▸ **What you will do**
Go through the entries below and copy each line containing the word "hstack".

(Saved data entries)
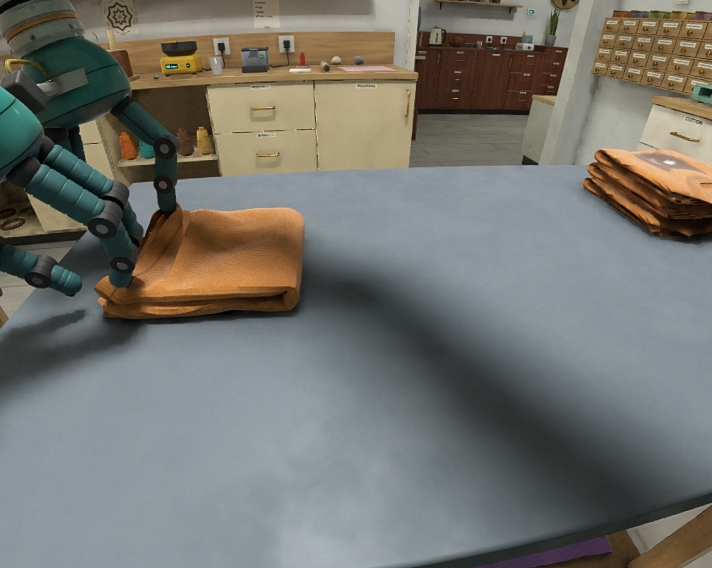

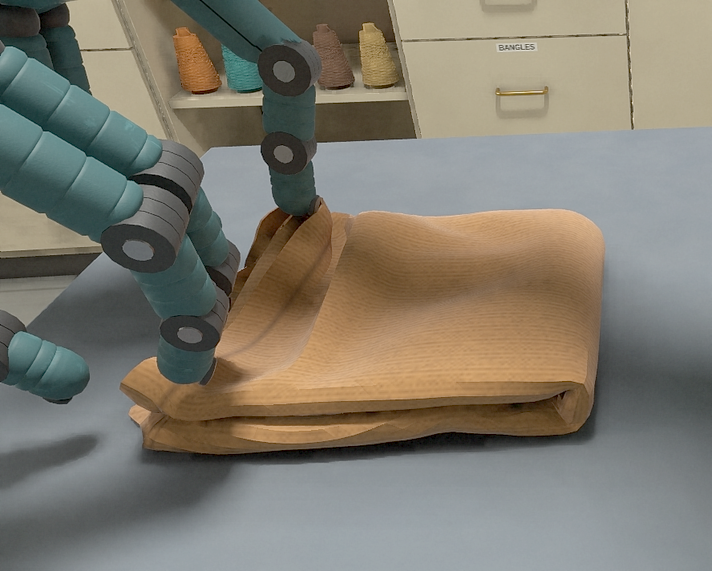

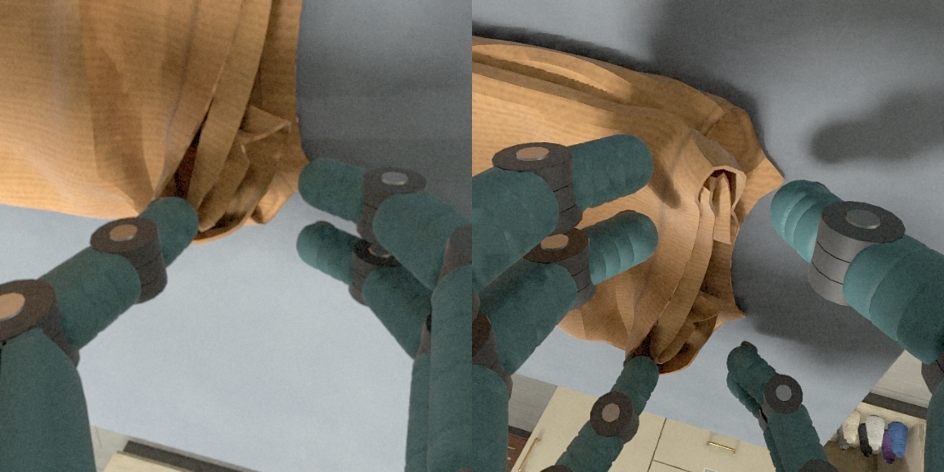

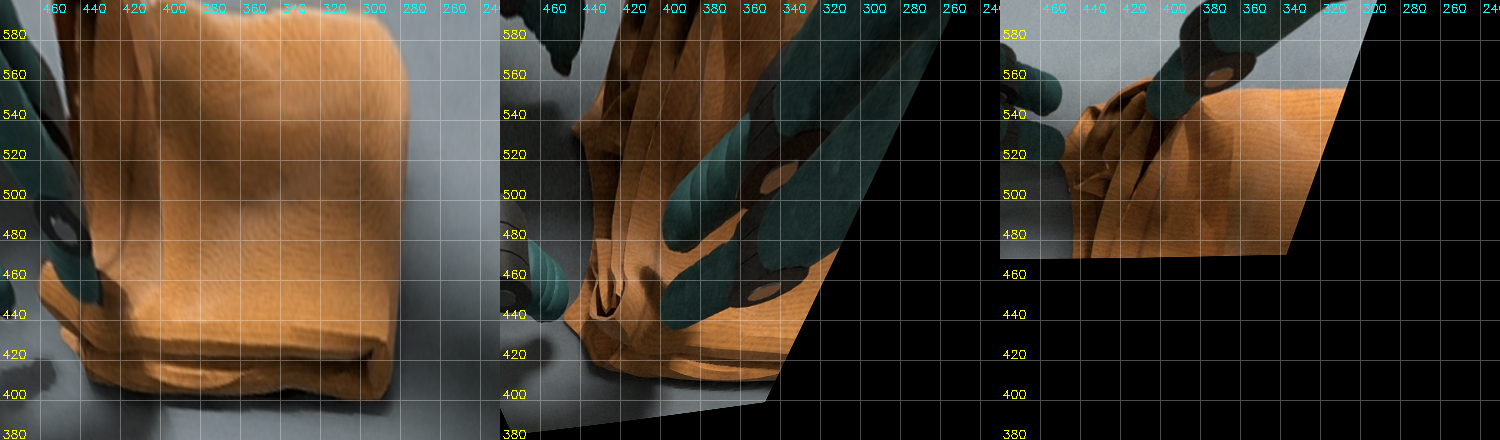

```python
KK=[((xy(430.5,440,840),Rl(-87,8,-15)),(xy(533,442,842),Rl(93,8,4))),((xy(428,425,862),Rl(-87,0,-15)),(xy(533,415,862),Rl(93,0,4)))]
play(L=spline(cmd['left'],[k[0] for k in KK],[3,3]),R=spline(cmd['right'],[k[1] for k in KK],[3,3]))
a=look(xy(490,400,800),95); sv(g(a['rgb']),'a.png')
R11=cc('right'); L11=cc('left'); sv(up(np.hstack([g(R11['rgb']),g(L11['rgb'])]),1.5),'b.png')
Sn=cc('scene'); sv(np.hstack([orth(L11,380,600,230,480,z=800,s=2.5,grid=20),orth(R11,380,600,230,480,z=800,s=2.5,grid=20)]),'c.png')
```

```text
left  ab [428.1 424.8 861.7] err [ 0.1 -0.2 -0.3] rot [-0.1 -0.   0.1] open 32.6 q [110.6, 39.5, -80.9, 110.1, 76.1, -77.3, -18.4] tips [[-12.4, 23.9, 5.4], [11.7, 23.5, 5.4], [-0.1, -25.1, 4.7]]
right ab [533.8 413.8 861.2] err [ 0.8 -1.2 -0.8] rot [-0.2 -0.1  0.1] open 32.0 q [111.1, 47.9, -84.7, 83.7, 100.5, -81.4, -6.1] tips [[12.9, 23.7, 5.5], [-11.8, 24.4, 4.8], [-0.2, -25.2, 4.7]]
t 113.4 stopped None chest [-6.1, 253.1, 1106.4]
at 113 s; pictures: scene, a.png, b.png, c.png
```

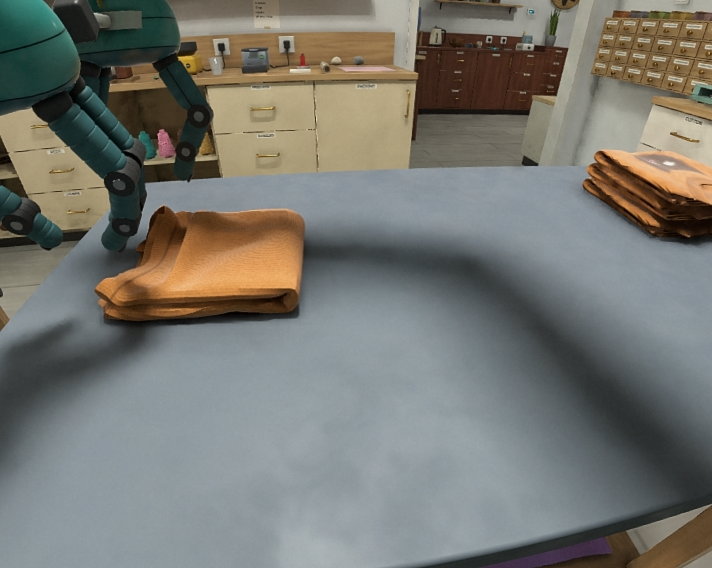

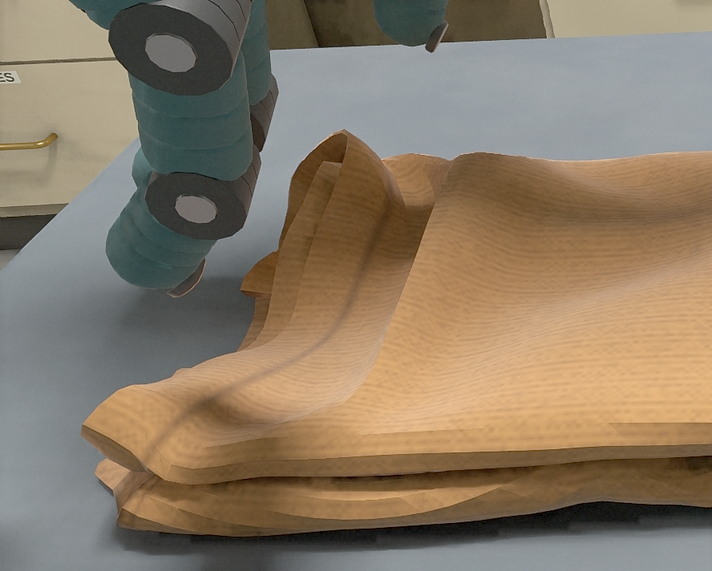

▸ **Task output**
R11=cc('right'); L11=cc('left'); sv(up(np.hstack([g(R11['rgb']),g(L11['rgb'])]),1.5),'b.png')
Sn=cc('scene'); sv(np.hstack([orth(L11,380,600,230,480,z=800,s=2.5,grid=20),orth(R11,380,600,230,480,z=800,s=2.5,grid=20)]),'c.png')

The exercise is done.